2020-07-24 System + VS Meeting Notes

Owned by Matt Thompson
Jul 25, 2020
3 min read

Date

Jul 24, 2020

Participants

  • @Matt Thompson

  • @Jeffrey Wagner

  • @Trevor Gokey

Agenda

  • Are VS particles to be included in the OFFTK Topology?

    • If yes, this breaks the nature of a FF not modifying a top

    • If no, they must be stored as particles elsewhere

  • Store particle positions at end of positions array?

  • Bonded exceptions for vdW and Electrostatics will need to be considered separately

    • Not necessarily foreign to toolkit (so long as things like scale12=0 are carried through) but could be tricky

    • Currently assigning scale12, scale13, etc. values by a graph search - VS particles will break this?

  • Generally, what's about OpenMM's implementation is good, and what would you like changed?

Are VS particles to be included in the OFFTK Topology?

Yes, TG did this (out of necessity)
Pandora's box has pretty much already been opened already with ForceField.create_openmm_system(off_topology, return_topology=True)
JW: Will probably need to re-think OFF Topology in general at some point (there are some old API points in Molecule/Topology that muddy water)
General issue: can define VS either on molecule or in force field - this kinda breaks the rules of a clean picture of FF/Top interacting

  • i.e. you can set a bond parameter on a bond in a Molecule, but this doesn't really fit the picture

  • however, you can this with VS, which make it tricky

do particles go in a topology? kinda, if you think about it like a PDB file, but no, not really, if it's a cheminformatics representation

carry two matrices (?) one for topology particles and one for physics particles (atoms + VS atoms)

JW: Suggests thinking about "topology virtual sites" and "system virtual sites" as different things

  • Topology virtual site is

  • System virtual site is

Implies parameter handler needs to create matrix of parameters (already does) but also, for VS, taking that matrix and how to get the "independent variable"

Valence terms generally scale as N (even though number of valence slots is unlikely to be equal to number of valence slots!)

VS may be similar, but simply ruining the 1:1 matching from atoms to VS

Would it be a problem if, somehow, the vdw will sometimes need to produce an output dimension N_VS > N_atoms?

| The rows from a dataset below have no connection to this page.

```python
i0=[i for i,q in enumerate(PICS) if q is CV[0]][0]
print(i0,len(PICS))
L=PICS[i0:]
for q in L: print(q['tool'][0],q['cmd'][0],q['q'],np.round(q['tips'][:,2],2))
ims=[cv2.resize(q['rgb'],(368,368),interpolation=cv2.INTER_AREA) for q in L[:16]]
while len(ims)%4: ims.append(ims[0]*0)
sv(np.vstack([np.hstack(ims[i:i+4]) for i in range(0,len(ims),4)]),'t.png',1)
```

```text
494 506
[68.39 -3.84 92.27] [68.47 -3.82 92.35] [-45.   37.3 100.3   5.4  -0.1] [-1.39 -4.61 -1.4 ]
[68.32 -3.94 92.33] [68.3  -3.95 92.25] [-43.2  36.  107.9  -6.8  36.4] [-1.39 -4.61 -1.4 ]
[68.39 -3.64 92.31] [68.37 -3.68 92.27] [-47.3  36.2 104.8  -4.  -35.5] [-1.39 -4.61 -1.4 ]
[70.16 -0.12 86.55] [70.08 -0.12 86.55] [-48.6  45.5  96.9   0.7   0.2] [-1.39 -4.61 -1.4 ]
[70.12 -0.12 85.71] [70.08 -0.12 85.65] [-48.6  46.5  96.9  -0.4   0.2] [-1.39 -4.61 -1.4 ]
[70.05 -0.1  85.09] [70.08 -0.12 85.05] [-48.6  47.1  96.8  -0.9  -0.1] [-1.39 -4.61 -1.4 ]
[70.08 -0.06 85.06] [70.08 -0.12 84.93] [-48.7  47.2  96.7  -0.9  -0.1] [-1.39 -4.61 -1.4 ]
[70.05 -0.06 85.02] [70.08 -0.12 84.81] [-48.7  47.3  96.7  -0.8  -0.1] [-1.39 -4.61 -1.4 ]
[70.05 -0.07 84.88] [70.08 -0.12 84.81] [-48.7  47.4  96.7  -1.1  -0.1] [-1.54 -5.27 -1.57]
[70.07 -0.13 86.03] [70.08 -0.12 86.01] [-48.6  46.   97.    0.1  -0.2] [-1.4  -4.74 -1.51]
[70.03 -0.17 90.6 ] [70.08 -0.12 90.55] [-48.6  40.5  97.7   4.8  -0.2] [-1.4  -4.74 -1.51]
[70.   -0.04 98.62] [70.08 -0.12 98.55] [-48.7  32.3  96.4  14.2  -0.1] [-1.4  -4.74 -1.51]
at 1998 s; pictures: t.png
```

Probably yes, requiring some elaborate exceptions for the intramolecular exceptions. A VS needing to know the positions of other atoms should not fundamentaly be an issue. Should be fine in vdW world.

JW: Another unique thing about VS is that normally there is a clean ff <-> system parameter matching for most terms, but not VS. A VS takes in an angle (part of its FF definition) that specifies its position in the system. Suspects this transformation data will need to be stored in the instructions for how the matrix is generated. This makes VS a little different than other terms. But also puts VS in a different position than other things with respect to how FFs are optimized - instead of only need to expose k and length, you also need to expose a part of the algorithm. This would break the "well, most of the stuff we can pre-compute!" that works, i.e. you only need to calculate reference bond lengths once, then you can run your optimization to find the parameters. Would require some more matrix math, but think it can be handled by doing more matrix stuff in the handler.

TG: VS slots can be defined by things other than atom indices, i.e. (0, 1) atoms could have DivalentLonePair and MonovalentLonePair. Should be processed before system, probably by adding the "type" of VS in the smirks map key, i.e. (0, 1, DivalentLonePair). JW points out that, if the VS handler simply provides the geometric transformation and ships that off, the slots don't really matter, and different VS can be assigned to a given tuple of atoms.

Store particle positions at end of positions array?

In-memory representation probably can do whatever you want. If we care about serialization (we probably do!) then we can hopefully let pydantic handle it and just let the dictionaries handle it. May need special consideration for people who want to visualize things, but in general let exporters handle that, do in-memory stuff how we want. Would actually probably best to not explicitly carry VS positions along the way, just re-compute them on the fly as needed. Otherwise, would be redundant data.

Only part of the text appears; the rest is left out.